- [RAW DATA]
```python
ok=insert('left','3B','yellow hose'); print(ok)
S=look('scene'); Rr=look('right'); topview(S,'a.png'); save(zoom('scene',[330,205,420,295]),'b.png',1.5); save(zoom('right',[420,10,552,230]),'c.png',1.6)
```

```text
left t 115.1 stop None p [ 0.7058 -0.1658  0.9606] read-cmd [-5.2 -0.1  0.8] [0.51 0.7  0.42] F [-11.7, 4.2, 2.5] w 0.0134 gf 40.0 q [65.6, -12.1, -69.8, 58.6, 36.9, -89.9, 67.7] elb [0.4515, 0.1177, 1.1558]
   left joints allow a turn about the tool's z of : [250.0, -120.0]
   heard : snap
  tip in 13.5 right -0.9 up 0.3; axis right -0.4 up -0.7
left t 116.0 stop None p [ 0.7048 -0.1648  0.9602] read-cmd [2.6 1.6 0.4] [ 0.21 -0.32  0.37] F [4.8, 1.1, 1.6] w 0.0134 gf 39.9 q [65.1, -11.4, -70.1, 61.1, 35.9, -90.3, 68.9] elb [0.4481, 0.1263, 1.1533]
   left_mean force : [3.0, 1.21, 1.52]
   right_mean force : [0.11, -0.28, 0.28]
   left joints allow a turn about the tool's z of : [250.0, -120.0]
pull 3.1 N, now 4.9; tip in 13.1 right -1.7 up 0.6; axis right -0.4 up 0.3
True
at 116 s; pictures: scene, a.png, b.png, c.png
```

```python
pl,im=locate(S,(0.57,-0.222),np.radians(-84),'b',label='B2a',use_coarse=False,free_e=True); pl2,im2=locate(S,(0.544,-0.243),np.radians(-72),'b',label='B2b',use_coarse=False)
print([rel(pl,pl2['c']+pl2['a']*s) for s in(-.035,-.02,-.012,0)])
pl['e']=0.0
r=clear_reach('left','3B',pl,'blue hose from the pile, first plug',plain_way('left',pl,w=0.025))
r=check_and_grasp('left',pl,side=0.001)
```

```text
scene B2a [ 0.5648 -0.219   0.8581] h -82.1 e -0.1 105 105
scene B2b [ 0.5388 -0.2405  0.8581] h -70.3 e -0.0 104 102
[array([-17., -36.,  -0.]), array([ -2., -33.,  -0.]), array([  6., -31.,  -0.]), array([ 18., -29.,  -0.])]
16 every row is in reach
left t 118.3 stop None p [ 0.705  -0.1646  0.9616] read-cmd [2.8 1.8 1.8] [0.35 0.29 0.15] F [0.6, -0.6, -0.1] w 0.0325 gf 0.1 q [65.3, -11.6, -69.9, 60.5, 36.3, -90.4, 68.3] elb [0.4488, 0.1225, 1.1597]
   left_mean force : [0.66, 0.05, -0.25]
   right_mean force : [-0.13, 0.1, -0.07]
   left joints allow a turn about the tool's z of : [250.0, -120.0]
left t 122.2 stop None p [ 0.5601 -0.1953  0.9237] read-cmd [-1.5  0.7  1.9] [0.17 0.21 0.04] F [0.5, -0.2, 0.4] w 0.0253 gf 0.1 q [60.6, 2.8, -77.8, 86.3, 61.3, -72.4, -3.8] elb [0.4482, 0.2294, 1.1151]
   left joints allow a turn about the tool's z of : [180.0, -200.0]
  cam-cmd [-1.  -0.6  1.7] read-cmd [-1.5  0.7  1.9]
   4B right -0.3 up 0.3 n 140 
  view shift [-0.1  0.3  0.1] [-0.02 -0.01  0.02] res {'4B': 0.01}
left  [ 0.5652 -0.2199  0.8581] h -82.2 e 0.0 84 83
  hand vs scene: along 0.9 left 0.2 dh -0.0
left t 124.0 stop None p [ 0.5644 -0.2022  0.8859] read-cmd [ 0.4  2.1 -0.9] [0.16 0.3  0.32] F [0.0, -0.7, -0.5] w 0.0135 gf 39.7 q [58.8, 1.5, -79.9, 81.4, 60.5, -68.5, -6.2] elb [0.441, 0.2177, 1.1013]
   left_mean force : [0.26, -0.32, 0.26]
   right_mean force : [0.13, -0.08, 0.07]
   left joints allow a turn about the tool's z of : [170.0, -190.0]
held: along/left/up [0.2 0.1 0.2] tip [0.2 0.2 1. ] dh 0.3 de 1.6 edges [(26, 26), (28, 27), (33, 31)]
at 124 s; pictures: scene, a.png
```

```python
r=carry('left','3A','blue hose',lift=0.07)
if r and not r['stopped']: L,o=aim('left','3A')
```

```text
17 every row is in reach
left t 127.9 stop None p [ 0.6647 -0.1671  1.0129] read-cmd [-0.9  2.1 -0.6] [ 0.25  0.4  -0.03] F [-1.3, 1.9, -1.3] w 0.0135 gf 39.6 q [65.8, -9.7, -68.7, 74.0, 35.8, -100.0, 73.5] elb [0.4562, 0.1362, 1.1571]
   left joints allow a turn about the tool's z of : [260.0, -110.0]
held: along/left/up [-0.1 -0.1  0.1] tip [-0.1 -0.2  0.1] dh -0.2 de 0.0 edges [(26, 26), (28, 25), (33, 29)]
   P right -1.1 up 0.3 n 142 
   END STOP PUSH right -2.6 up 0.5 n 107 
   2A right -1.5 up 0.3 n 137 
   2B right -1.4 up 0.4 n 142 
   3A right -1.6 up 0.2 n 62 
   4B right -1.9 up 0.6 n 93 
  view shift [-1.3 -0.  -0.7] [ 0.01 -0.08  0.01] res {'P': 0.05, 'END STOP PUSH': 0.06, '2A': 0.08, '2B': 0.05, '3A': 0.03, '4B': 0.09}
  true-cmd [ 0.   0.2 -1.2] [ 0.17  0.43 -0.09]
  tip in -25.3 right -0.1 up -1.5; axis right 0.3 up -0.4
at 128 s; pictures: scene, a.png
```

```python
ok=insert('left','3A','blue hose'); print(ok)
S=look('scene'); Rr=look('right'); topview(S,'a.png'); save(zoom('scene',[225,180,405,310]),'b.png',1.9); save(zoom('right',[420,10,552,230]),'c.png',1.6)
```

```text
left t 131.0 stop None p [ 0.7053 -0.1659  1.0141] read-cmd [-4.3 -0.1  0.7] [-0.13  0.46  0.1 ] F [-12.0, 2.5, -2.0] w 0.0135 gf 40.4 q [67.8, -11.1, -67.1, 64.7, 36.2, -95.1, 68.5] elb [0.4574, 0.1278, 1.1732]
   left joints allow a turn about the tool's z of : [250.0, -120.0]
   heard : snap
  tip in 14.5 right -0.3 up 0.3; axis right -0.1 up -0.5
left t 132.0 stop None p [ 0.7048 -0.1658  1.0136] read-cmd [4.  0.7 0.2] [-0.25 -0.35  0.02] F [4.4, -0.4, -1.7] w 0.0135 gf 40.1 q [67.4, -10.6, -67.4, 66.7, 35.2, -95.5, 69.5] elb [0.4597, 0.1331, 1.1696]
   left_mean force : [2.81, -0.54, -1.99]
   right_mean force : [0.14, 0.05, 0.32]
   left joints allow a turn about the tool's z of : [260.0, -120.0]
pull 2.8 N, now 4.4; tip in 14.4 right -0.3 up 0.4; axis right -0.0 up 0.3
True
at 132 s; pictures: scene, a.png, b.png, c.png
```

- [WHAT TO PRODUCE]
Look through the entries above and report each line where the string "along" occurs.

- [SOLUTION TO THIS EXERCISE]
  hand vs scene: along 0.9 left 0.2 dh -0.0
held: along/left/up [0.2 0.1 0.2] tip [0.2 0.2 1. ] dh 0.3 de 1.6 edges [(26, 26), (28, 27), (33, 31)]
held: along/left/up [-0.1 -0.1  0.1] tip [-0.1 -0.2  0.1] dh -0.2 de 0.0 edges [(26, 26), (28, 25), (33, 29)]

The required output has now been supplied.